You Really CAN'T Go Home Again
Klang! A Writer’s Commentary is a series of essays
about my experience co-creating and writing Quantum &
Woody for Acclaim Comics and, later, Valiant
Entertainment. The quirky, humorous, and yes, poignant
relationship depicted between the two main characters echoed
that of their creators, including the volatile episodes of
deeply entrenched creative differences.
Klang! began as a simple website entry but it grew
and took on a life of its own, leading me to post it to my
Kindle store along with some unpublished scripts and early
drafts. It is an account I’ve taken a lot of heat for from
people who absolutely were not there and therefore have no
idea what they are talking about, but that’s the fun part of
being in this business. If I wasn’t clear enough in the
essays, let me try it here: I, myself, me, am just as
much to blame as anyone else for the turbulent creative
process. It was a group mugging, one which, sadly,
forced me to leave Eric and Woody behind in a fnal story
that was not all it could or should have been. Klang! is a
cautionary tale of a kind of group insanity clashing the
best of intentions into a deeply disappointing creative
experience, one which ultimately led to a parting of ways on
far less-than-ideal circumstances.
More about Klang! here.
Dual
The basic premise here is fairly simple: a murder mystery
narrated by the victim. My agent declined to shop Dual
because of this narrative choice and encouraged me to
rewrite it. But the murder victim’s snarky tone is the live
wire of the story, and it’s not as if this technique’s never
been used before (Sunset Strip). Dual is a
drama-romance-mystery centering around a pair of exotic
identical twins. One of them is a murderer, and it falls
upon Queens County District Attorney Detective Gerry
Martinez to figure out which or risk a mistrial. Things go
wildly out of control, involving international political
intrigue and mysterious gunmen out to kill one or both of
the twins as Gerry finds himself inexorably drawn to first
one twin and then the other. He learns that, to fall in love
with one is to fall in love with both. And, falling in love
with both can get you killed. More on Dual
here.
Gerry also appears in the prequel short story
50Seven Seconds, where he runs afoul of his District
Attorney bosses and is forced to serve penance by going
undercover as a Columbian arms dealer pedaling automatic
weapons to a terrorist cell. Inspired by the late Elmore
Leonard’s eclectic humanism, 50Seven Seconds presents
a kind of gathering of imbeciles from which description the
antihero himself is not excluded as the shady arms deal goes
sideways and all hell breaks loose deep beneath the streets
of New York.
Zion
Zion is a procedural crime drama about a New York
City Fire Marshal who is investigating the arson of a church
with whose married pastor she’s been having an affair. The
New Greater Mount Zion Missionary Baptist Church, the
dominant megachurch in Far Rockaway, Queens, is revealed to
have been a clandestine money-laundering “bank” run by an
alliance of local ministers on behalf of a dangerous drug
cartel under the protection of corrupt police officials.

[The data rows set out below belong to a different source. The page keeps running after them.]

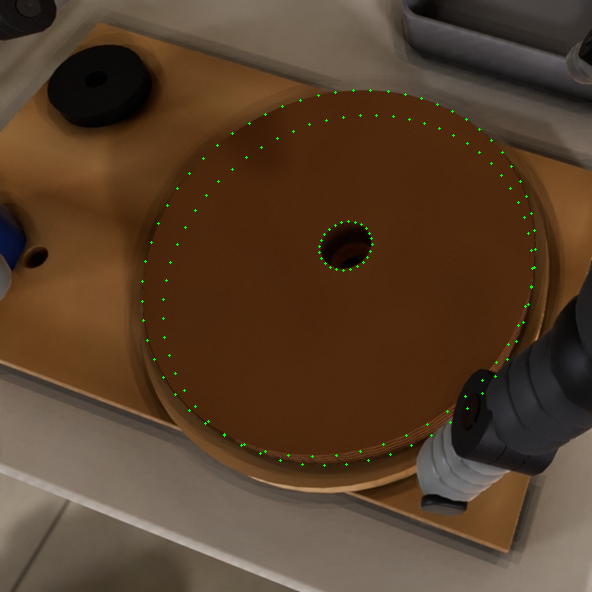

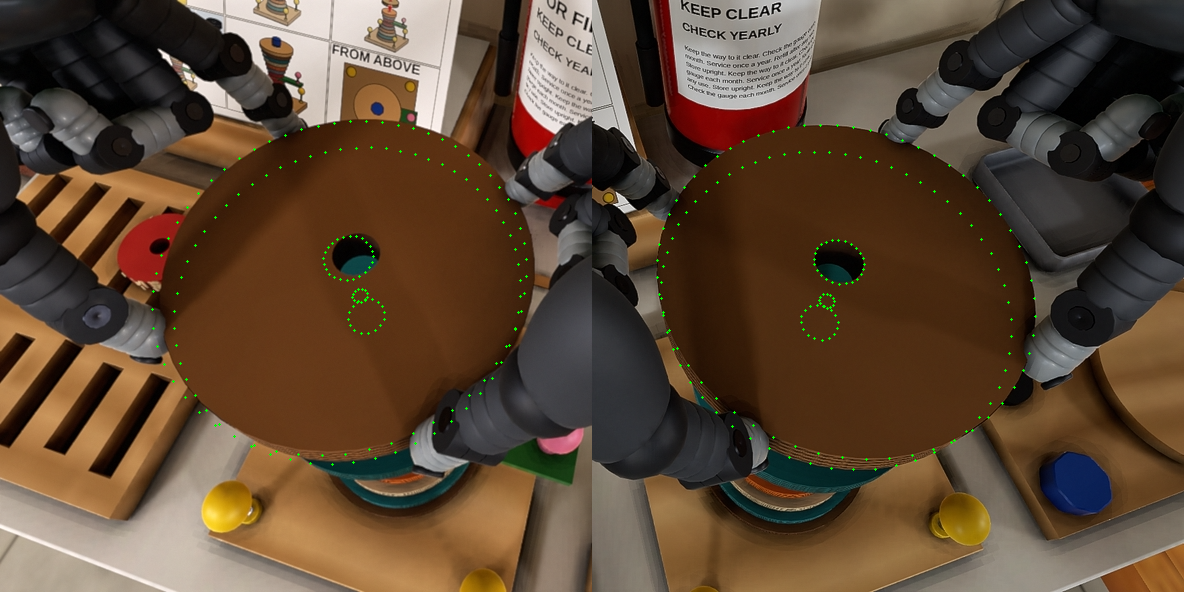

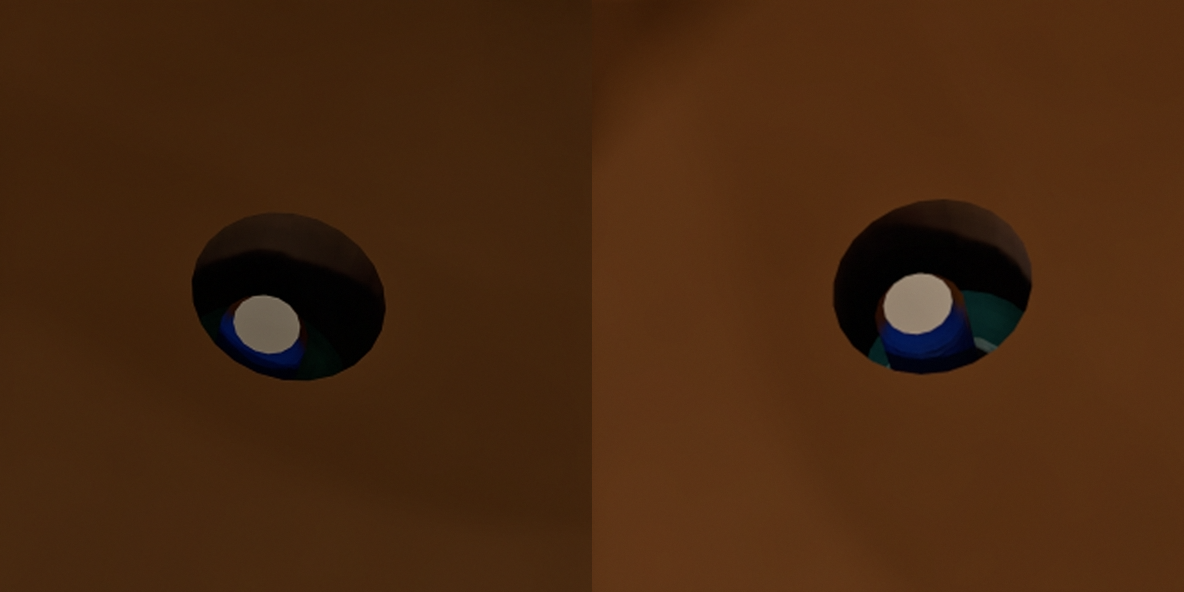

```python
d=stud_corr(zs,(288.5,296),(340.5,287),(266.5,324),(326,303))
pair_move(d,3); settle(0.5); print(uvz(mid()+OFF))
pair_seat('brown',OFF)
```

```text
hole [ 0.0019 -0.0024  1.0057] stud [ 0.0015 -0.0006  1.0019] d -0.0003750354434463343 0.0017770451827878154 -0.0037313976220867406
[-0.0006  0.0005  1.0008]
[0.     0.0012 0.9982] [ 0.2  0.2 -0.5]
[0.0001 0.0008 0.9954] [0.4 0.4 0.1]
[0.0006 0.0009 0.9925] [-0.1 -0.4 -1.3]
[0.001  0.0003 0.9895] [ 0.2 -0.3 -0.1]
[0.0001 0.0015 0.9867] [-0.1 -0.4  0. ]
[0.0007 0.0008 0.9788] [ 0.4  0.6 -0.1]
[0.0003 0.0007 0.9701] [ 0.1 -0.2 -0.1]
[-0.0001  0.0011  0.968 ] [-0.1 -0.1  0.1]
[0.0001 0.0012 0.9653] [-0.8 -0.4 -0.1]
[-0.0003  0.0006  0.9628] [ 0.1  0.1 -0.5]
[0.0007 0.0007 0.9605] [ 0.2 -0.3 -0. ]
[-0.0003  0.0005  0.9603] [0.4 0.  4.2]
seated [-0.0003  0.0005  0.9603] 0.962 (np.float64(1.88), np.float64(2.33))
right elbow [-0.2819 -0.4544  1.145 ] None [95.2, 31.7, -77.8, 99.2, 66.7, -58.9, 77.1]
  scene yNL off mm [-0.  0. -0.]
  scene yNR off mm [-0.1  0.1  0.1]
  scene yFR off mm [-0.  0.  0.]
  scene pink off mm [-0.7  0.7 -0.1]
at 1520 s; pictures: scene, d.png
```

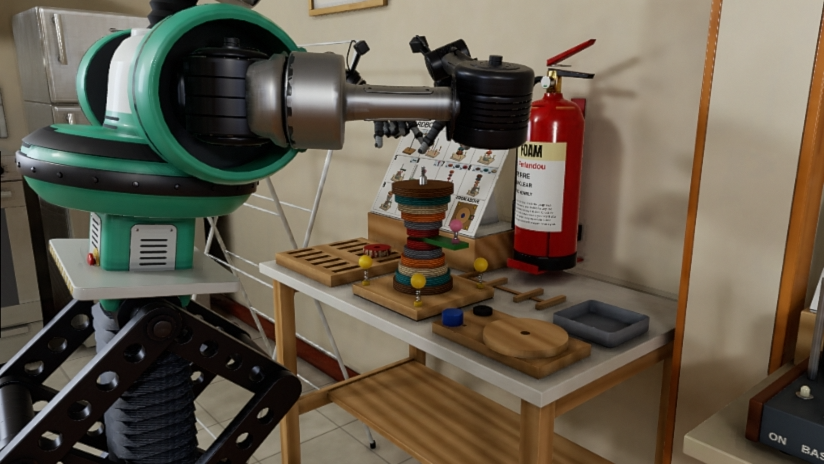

Zion’s firebombing unsettles the fragile alliance, turning
the players against one another and all of them looking for
Kai Tremaine, Mount Zion's pastor, who has vanished under a
cloud of suspicion. Michael Zoe Dallas, the arson
investigator, is the last person to have seen Tremaine
alive. Caught in the crossfire between the disintegrating
cops-preachers-crooks alliance, she furtively attempts to
unravel the deepening mystery of Zion’s bombing and its
pastor’s disappearance.
Zion is, frankly, about the seeming unstemable tide
of gross moral failure on the part of church leadership, and
the antichrist culture of ego, materialism, and hedonism
that has in large measure reduced the African American
church to a corrupt caricature of its former glory. This
disgraceful “Aunt Esther / Madea” climate is so widespread
and so accepted as part of the African American “culture,”
that I am hard-pressed to even refer to these places as
“churches” anymore, as they have—in practice—sharply
diverged from the personal example of Jesus Christ.

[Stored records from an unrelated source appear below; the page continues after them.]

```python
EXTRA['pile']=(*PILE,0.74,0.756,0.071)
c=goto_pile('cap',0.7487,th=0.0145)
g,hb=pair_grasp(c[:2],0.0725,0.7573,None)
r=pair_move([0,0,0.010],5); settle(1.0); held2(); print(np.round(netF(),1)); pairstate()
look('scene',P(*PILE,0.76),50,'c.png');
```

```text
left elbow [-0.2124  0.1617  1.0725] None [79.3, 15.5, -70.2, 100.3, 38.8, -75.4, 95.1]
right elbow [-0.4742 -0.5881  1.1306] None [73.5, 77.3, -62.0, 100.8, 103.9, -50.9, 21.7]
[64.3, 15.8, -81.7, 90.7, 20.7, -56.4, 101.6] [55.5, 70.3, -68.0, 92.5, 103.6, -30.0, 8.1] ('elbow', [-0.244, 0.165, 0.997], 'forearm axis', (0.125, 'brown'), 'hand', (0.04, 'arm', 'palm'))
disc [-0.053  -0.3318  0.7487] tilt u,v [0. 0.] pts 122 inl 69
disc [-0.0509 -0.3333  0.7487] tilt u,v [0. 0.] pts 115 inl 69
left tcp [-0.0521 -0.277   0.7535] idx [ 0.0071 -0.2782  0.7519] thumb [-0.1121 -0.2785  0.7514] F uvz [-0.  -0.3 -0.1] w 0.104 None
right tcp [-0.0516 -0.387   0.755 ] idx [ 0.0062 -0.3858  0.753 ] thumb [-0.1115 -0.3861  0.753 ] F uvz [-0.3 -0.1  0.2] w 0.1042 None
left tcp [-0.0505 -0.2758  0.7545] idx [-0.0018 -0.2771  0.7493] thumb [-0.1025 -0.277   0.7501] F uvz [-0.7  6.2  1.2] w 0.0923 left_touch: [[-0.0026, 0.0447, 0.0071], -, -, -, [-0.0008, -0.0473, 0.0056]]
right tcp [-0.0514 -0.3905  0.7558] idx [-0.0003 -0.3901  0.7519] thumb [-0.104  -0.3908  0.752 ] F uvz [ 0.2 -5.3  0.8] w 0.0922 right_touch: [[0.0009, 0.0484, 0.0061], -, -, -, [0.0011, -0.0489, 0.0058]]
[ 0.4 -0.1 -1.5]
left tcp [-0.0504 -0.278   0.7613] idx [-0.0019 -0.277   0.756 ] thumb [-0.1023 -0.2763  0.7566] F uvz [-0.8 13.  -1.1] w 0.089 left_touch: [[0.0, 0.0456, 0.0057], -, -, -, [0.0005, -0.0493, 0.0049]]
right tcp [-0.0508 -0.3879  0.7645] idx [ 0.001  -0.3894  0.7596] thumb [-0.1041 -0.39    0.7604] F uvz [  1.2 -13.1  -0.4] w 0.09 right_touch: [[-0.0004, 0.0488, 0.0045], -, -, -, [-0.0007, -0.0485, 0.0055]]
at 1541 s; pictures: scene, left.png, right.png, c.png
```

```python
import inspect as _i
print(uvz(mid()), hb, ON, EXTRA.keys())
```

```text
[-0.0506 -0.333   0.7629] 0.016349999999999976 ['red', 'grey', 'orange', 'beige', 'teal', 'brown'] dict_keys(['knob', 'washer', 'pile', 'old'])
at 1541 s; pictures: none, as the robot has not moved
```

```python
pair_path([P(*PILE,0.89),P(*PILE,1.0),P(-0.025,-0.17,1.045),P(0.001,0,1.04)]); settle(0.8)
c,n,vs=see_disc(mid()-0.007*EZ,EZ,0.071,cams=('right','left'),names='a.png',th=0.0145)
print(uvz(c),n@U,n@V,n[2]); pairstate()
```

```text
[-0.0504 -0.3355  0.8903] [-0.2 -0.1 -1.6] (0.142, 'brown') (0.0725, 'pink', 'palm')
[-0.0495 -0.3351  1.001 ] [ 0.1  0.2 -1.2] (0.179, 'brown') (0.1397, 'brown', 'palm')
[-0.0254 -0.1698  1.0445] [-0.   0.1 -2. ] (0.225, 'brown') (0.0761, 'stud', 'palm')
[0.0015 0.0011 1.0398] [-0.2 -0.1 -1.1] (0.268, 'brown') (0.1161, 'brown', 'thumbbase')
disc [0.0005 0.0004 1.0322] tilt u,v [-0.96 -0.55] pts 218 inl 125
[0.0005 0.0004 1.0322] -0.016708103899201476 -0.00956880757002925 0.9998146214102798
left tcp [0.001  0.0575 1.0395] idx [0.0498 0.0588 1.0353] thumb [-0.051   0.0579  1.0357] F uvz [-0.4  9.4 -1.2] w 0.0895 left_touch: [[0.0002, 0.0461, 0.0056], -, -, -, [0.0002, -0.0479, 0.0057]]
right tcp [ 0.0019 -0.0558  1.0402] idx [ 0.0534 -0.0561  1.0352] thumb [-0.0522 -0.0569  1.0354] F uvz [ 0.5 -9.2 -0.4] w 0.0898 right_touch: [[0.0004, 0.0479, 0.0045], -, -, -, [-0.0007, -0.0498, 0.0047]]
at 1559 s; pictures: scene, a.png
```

Caught in a political headlock by equally corrupt cop and
FDNY bosses, Dallas must descend into this snake pit of
huckster pastors in order to solve the mystery before unseen
forces mark her as a suspect.
Omnipedia: The complete eBook collection.
PraiseNet Essentials
The PraiseNet Essentials are a series of ecumenical essays
written about the black church. There are a wide variety of
topics, including African American church tradition versus
theology, organization, internal politics, purpose,
doctrine, and an in-depth analysis of the strengths and
weaknesses of African American church culture. Here I get to
flex my pastoral muscles with a collection of pointed,
irreverent, contextually critical no-holds-barred
observations based upon more than fifty years of service to
the African American church.
The series includes: Fear of A Black Church, Black Faith
101, The Levite’s Concubine, The Glass House, Sex & The
Single Christian, LGBT: In The Name of God.